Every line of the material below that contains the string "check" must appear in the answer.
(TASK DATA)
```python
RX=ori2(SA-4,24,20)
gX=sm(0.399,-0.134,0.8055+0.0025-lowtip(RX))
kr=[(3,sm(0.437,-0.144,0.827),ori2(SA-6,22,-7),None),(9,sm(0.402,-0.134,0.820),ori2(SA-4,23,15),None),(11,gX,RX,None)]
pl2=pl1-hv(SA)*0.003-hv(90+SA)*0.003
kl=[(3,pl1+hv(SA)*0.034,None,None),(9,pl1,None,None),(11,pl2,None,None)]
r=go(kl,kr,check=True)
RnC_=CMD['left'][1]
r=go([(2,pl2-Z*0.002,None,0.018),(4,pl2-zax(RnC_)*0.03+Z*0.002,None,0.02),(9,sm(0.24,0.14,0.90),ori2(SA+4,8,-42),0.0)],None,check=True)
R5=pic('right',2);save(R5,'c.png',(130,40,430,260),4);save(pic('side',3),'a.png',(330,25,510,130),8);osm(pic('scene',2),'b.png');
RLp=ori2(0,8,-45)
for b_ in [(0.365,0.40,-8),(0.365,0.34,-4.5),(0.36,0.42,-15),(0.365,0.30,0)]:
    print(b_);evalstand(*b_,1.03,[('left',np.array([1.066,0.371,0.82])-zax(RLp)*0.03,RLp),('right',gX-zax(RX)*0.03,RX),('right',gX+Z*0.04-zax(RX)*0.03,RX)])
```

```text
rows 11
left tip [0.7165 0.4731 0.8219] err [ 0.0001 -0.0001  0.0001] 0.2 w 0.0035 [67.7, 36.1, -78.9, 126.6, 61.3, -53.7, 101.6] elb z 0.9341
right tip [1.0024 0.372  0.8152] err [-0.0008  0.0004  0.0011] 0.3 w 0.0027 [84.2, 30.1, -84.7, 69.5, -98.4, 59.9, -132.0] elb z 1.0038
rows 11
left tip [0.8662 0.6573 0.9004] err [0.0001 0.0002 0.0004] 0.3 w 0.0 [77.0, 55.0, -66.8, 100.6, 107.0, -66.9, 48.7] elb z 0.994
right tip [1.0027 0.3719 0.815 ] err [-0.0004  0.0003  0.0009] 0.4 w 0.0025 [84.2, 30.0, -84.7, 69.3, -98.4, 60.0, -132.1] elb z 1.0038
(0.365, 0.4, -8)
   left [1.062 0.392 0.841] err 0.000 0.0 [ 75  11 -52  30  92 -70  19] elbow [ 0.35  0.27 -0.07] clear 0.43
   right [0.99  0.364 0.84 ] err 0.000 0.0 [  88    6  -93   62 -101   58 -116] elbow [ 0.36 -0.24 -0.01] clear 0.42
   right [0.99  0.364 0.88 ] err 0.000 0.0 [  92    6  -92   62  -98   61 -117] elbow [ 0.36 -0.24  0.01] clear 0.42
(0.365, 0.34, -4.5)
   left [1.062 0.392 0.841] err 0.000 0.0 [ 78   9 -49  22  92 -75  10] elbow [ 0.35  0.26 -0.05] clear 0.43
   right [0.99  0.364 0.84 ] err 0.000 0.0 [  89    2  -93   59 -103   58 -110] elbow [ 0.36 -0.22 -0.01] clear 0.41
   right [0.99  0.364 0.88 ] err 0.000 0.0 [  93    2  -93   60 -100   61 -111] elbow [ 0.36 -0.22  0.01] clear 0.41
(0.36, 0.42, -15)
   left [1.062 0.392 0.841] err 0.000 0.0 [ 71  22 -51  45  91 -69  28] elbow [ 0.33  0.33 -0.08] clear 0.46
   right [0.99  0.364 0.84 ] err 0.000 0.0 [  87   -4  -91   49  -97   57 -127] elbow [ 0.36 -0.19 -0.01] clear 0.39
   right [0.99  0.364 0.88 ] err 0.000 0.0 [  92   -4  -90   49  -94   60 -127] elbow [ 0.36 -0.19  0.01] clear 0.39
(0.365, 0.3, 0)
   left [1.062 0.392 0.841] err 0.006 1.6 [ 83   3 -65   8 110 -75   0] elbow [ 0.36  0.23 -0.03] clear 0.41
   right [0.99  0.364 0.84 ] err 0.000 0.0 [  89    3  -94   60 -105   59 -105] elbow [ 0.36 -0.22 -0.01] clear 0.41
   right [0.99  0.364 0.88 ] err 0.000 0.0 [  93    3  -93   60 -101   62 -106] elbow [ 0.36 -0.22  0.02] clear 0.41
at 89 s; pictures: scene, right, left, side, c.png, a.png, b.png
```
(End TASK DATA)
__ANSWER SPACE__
r=go(kl,kr,check=True)
r=go([(2,pl2-Z*0.002,None,0.018),(4,pl2-zax(RnC_)*0.03+Z*0.002,None,0.02),(9,sm(0.24,0.14,0.90),ori2(SA+4,8,-42),0.0)],None,check=True)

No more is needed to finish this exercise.